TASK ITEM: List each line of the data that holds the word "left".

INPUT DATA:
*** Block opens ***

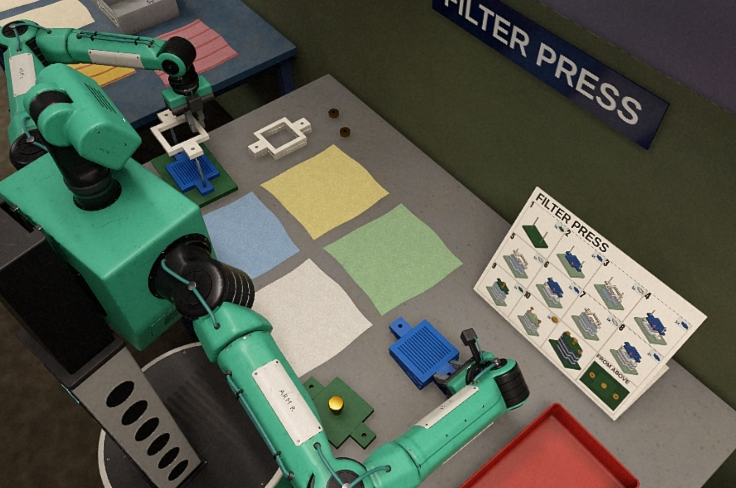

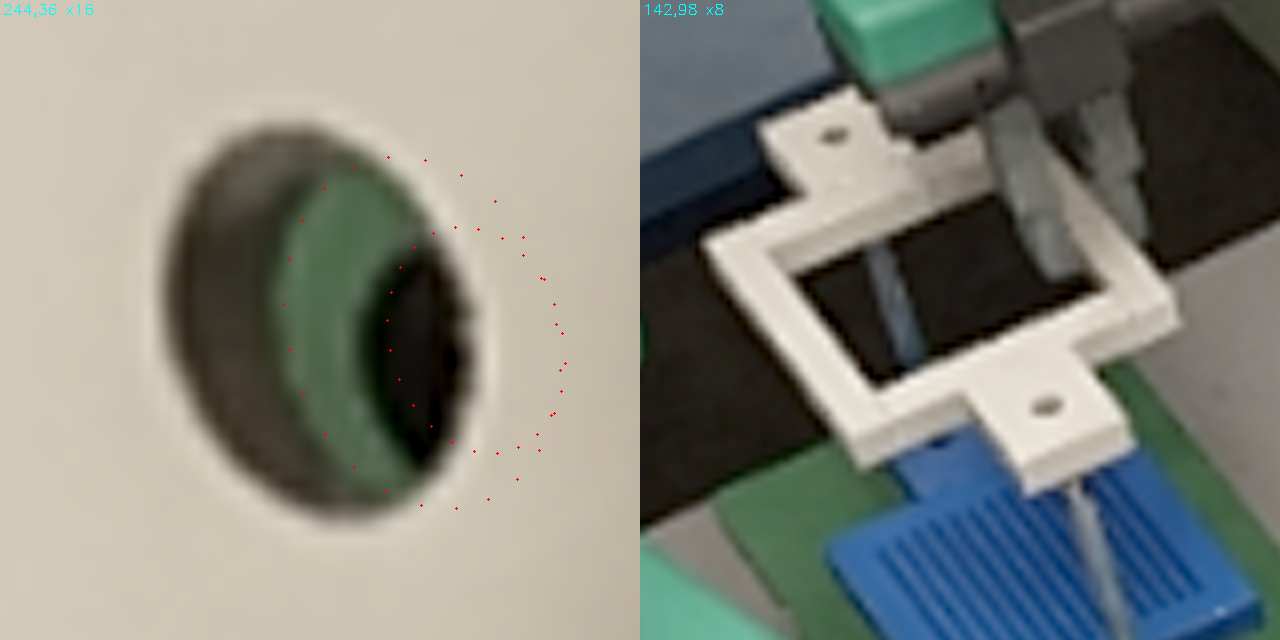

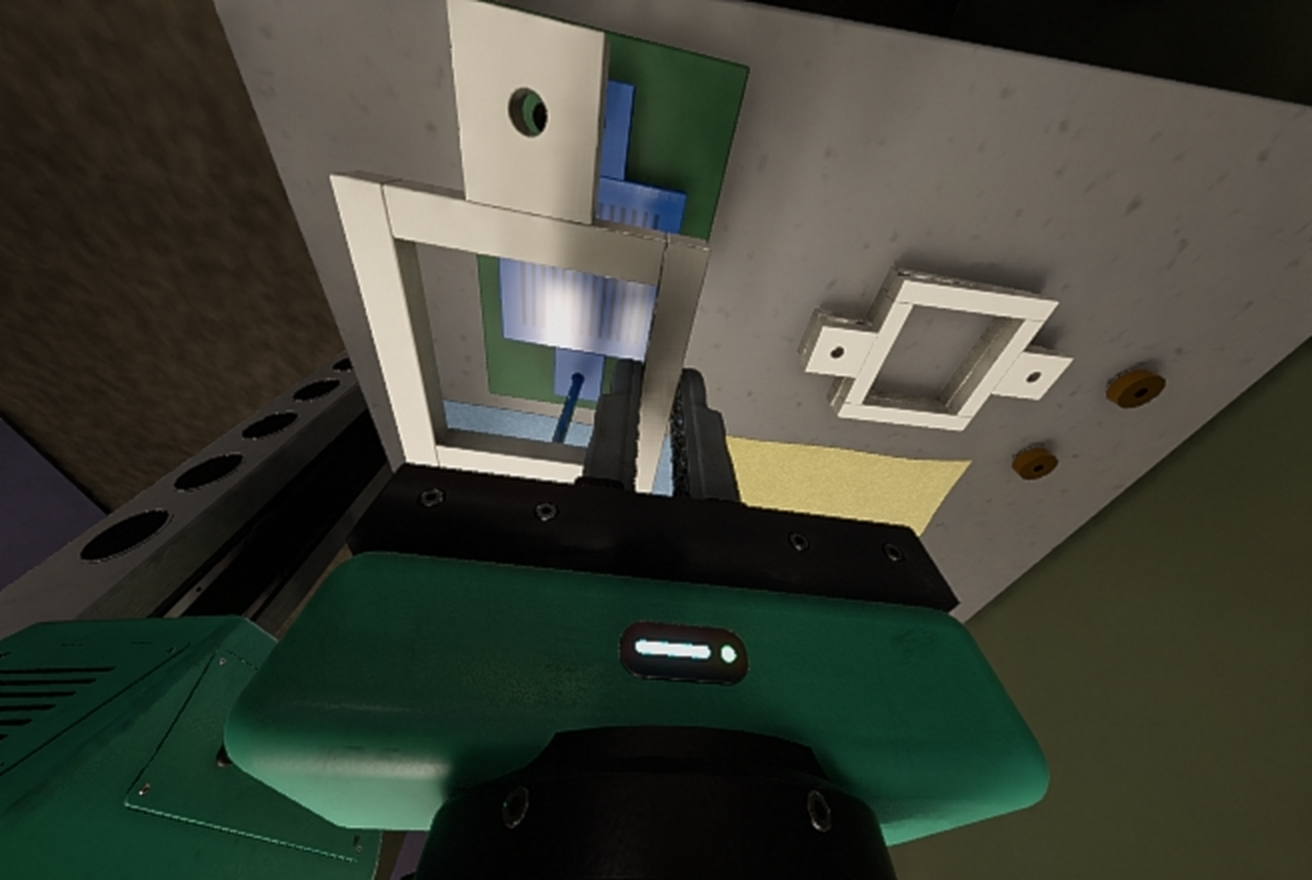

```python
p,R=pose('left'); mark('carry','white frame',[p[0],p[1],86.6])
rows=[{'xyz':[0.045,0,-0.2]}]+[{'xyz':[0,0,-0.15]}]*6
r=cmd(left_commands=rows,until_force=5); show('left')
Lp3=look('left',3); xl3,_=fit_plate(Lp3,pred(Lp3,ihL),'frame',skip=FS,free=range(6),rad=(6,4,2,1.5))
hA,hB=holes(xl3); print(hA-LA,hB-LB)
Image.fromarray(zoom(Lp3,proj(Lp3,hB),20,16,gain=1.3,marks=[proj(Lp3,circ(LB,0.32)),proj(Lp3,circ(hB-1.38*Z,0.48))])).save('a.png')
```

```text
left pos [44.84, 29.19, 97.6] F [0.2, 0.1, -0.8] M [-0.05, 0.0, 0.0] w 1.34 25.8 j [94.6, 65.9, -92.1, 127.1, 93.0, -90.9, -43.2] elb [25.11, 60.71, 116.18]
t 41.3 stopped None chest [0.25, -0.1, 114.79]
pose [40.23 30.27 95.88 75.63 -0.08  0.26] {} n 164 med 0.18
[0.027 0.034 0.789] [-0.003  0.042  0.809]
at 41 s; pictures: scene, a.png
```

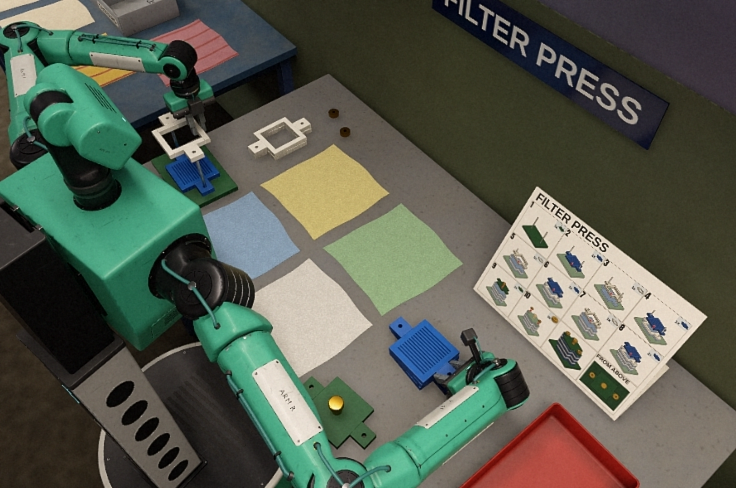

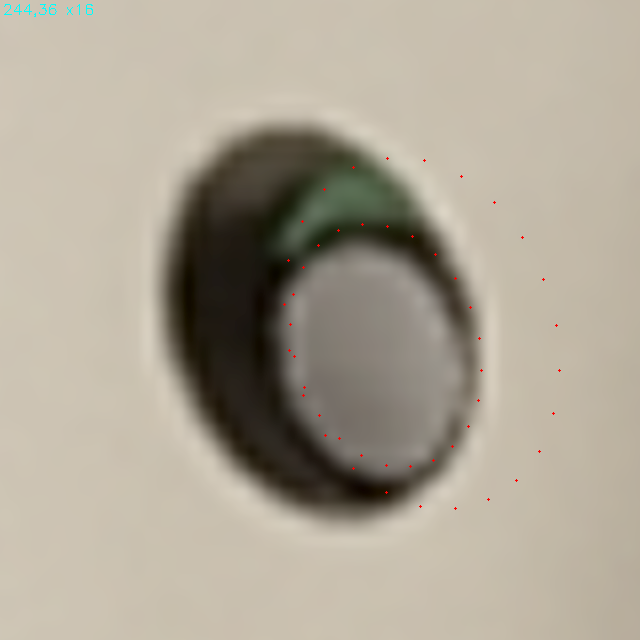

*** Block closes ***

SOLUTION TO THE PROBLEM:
p,R=pose('left'); mark('carry','white frame',[p[0],p[1],86.6])
r=cmd(left_commands=rows,until_force=5); show('left')
Lp3=look('left',3); xl3,_=fit_plate(Lp3,pred(Lp3,ihL),'frame',skip=FS,free=range(6),rad=(6,4,2,1.5))
left pos [44.84, 29.19, 97.6] F [0.2, 0.1, -0.8] M [-0.05, 0.0, 0.0] w 1.34 25.8 j [94.6, 65.9, -92.1, 127.1, 93.0, -90.9, -43.2] elb [25.11, 60.71, 116.18]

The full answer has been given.